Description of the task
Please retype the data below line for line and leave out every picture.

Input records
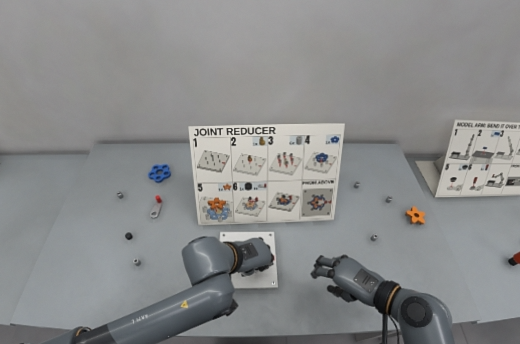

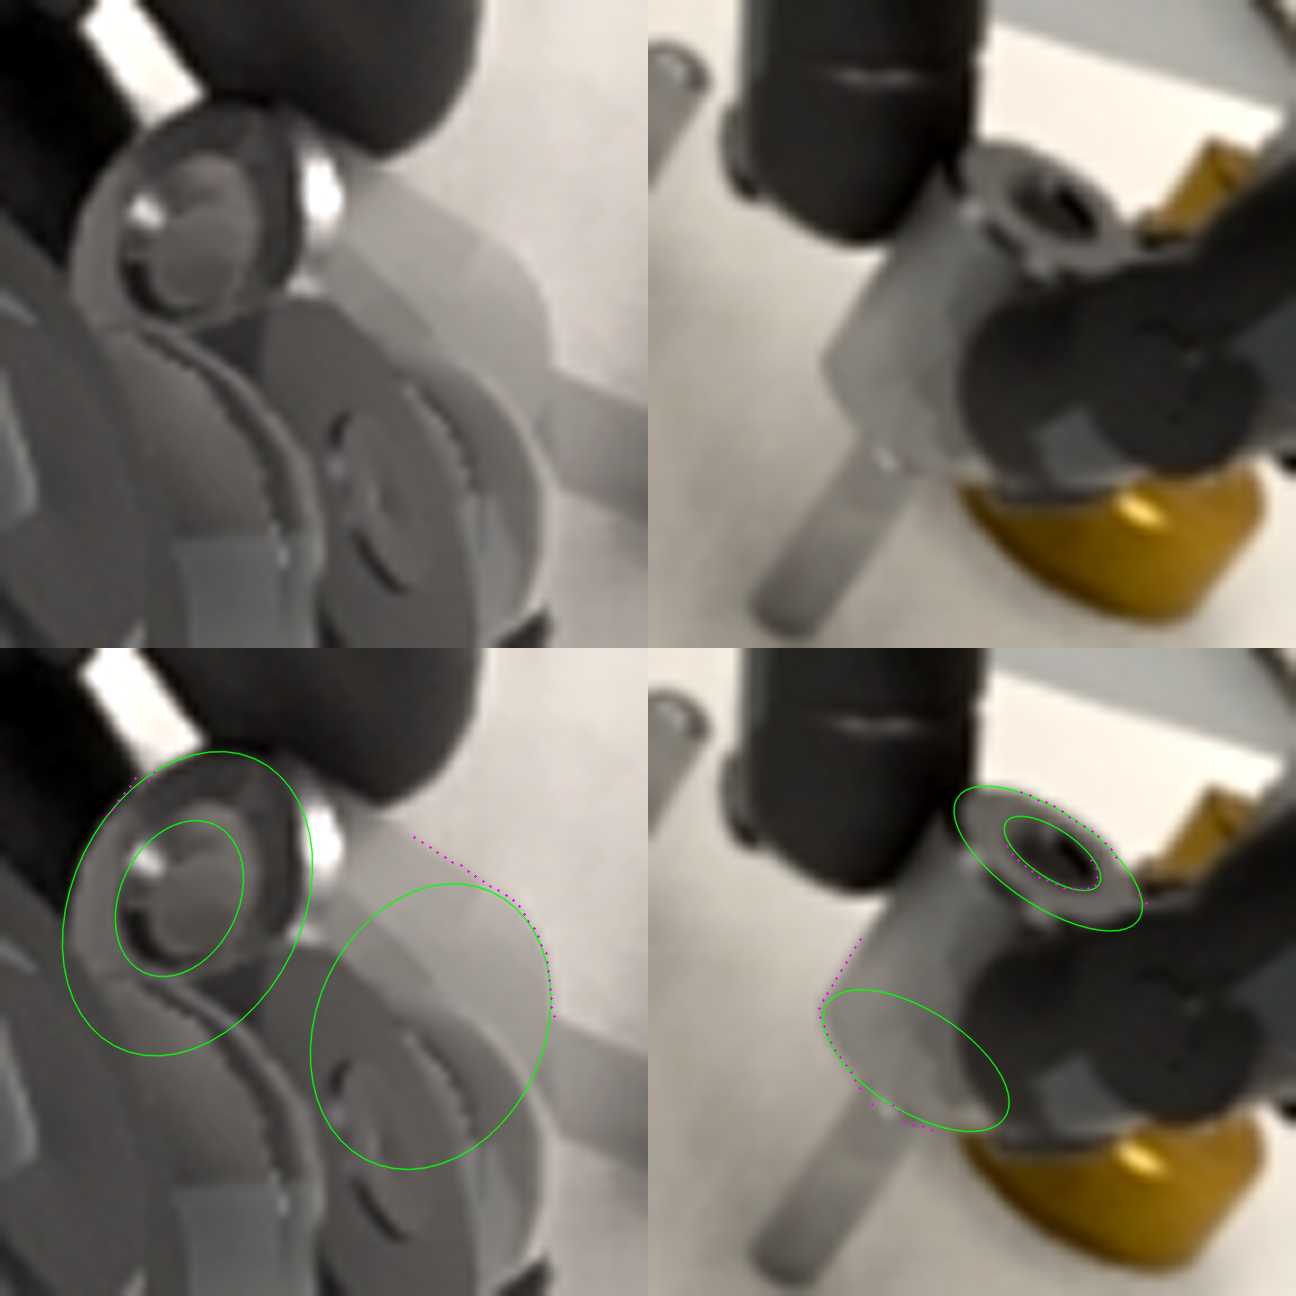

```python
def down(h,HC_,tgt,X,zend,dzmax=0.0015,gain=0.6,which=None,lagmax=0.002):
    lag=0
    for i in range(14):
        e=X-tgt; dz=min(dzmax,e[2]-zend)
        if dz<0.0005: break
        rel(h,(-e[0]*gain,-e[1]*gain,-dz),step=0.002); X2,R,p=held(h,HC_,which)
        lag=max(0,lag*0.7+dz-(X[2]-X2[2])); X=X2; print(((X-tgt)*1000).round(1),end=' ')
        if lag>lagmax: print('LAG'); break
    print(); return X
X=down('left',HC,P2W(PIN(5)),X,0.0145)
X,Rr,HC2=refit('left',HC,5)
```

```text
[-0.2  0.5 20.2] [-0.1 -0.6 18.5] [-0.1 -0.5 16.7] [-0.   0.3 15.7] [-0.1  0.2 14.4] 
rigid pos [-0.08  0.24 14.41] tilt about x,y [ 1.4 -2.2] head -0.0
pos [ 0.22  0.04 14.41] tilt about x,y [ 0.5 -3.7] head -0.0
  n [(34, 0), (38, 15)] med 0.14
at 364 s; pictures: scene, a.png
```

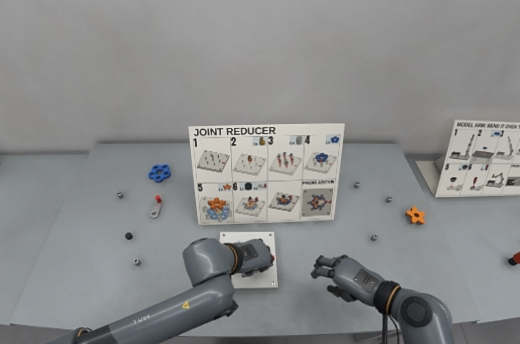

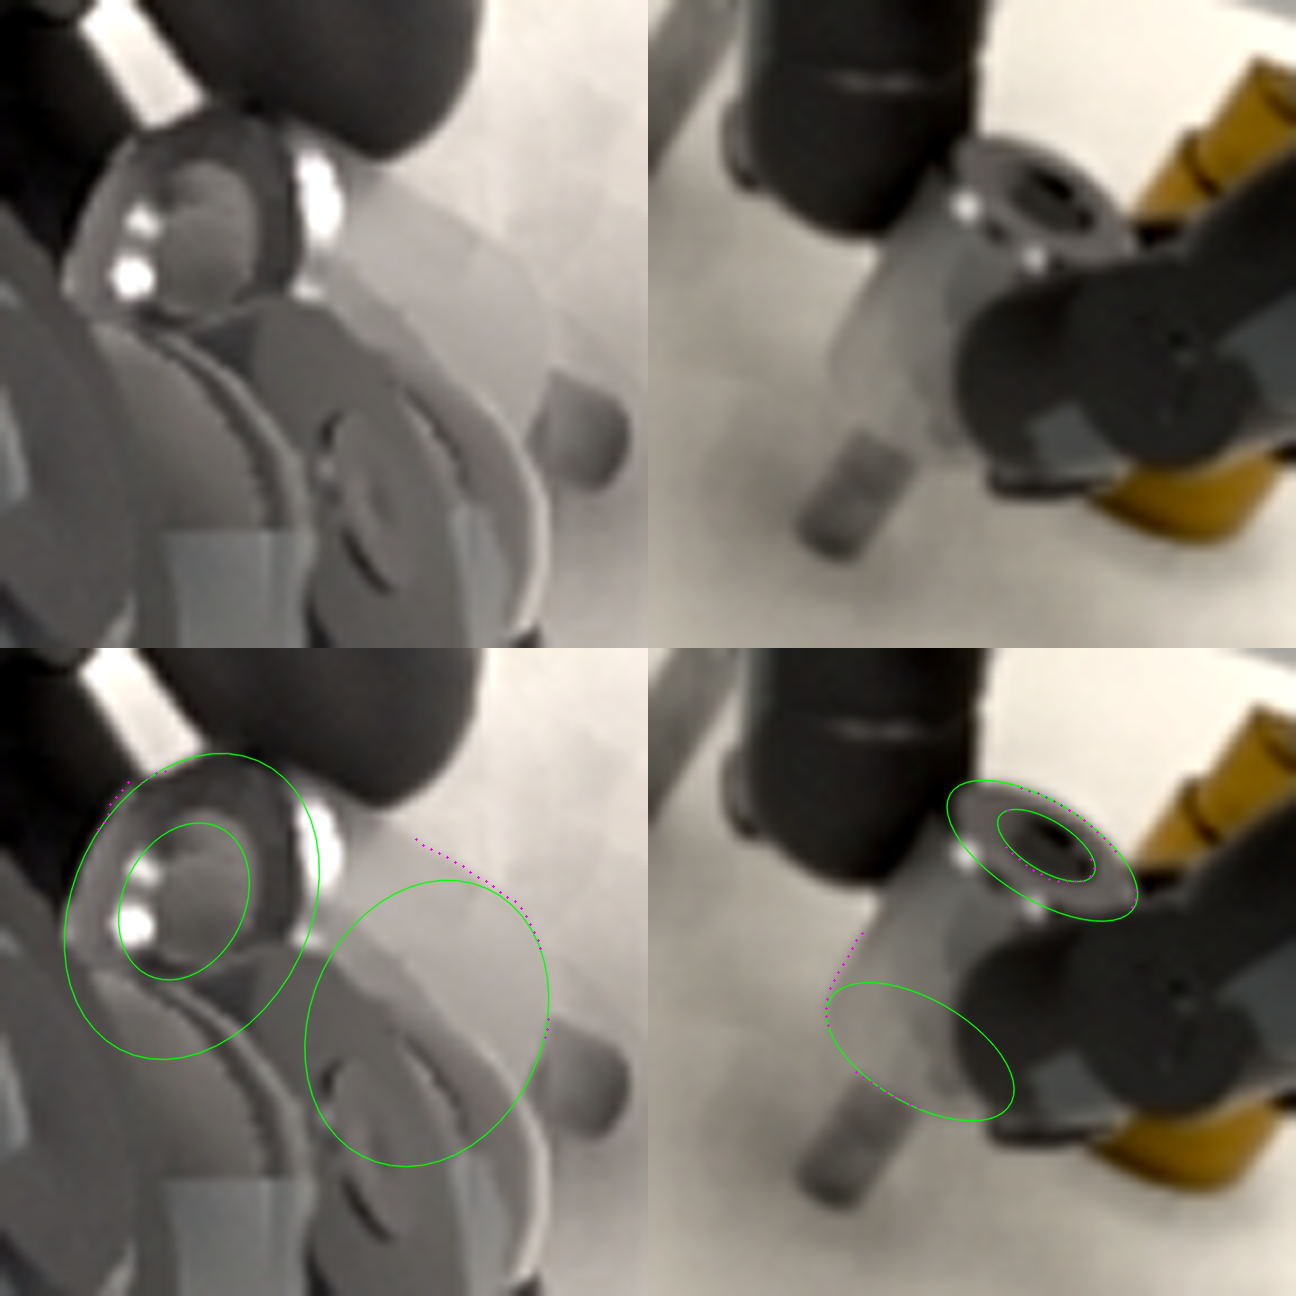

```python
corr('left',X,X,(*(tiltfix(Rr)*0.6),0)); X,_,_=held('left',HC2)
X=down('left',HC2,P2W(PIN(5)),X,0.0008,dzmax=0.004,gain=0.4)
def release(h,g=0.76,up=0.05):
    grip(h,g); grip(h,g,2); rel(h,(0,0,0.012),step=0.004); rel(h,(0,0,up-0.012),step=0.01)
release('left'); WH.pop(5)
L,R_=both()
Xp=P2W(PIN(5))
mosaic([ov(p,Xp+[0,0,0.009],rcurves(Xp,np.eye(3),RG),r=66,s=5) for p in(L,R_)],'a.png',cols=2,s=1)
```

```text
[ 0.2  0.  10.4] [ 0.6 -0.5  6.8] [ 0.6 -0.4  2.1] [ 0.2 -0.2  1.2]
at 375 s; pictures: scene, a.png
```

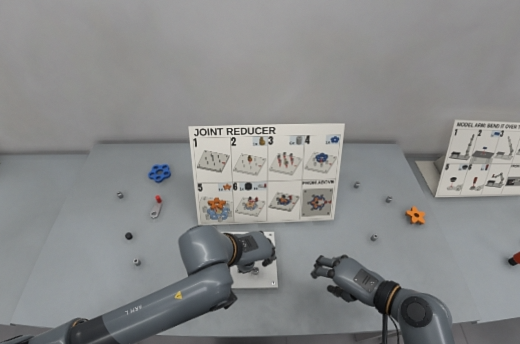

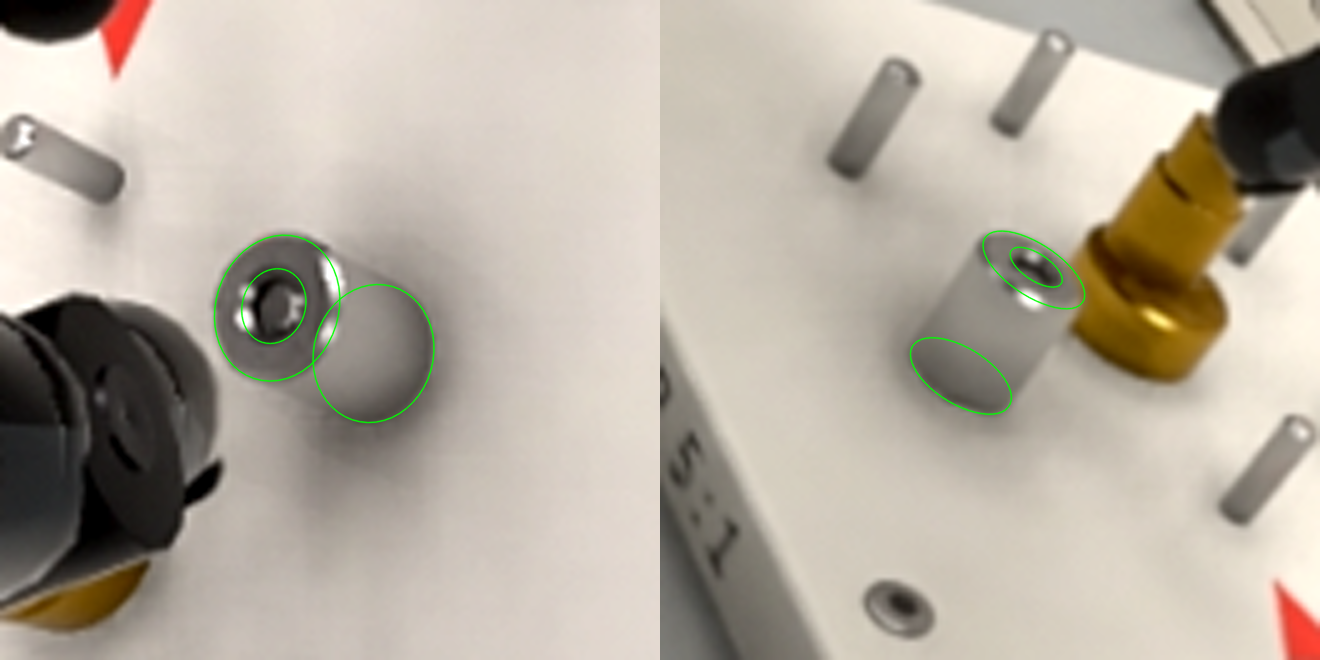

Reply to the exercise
```python
def down(h,HC_,tgt,X,zend,dzmax=0.0015,gain=0.6,which=None,lagmax=0.002):
    lag=0
    for i in range(14):
        e=X-tgt; dz=min(dzmax,e[2]-zend)
        if dz<0.0005: break
        rel(h,(-e[0]*gain,-e[1]*gain,-dz),step=0.002); X2,R,p=held(h,HC_,which)
        lag=max(0,lag*0.7+dz-(X[2]-X2[2])); X=X2; print(((X-tgt)*1000).round(1),end=' ')
        if lag>lagmax: print('LAG'); break
    print(); return X
X=down('left',HC,P2W(PIN(5)),X,0.0145)
X,Rr,HC2=refit('left',HC,5)
```

```text
[-0.2  0.5 20.2] [-0.1 -0.6 18.5] [-0.1 -0.5 16.7] [-0.   0.3 15.7] [-0.1  0.2 14.4] 
rigid pos [-0.08  0.24 14.41] tilt about x,y [ 1.4 -2.2] head -0.0
pos [ 0.22  0.04 14.41] tilt about x,y [ 0.5 -3.7] head -0.0
  n [(34, 0), (38, 15)] med 0.14
at 364 s; pictures: scene, a.png
```



```python
corr('left',X,X,(*(tiltfix(Rr)*0.6),0)); X,_,_=held('left',HC2)
X=down('left',HC2,P2W(PIN(5)),X,0.0008,dzmax=0.004,gain=0.4)
def release(h,g=0.76,up=0.05):
    grip(h,g); grip(h,g,2); rel(h,(0,0,0.012),step=0.004); rel(h,(0,0,up-0.012),step=0.01)
release('left'); WH.pop(5)
L,R_=both()
Xp=P2W(PIN(5))
mosaic([ov(p,Xp+[0,0,0.009],rcurves(Xp,np.eye(3),RG),r=66,s=5) for p in(L,R_)],'a.png',cols=2,s=1)
```

```text
[ 0.2  0.  10.4] [ 0.6 -0.5  6.8] [ 0.6 -0.4  2.1] [ 0.2 -0.2  1.2]
at 375 s; pictures: scene, a.png
```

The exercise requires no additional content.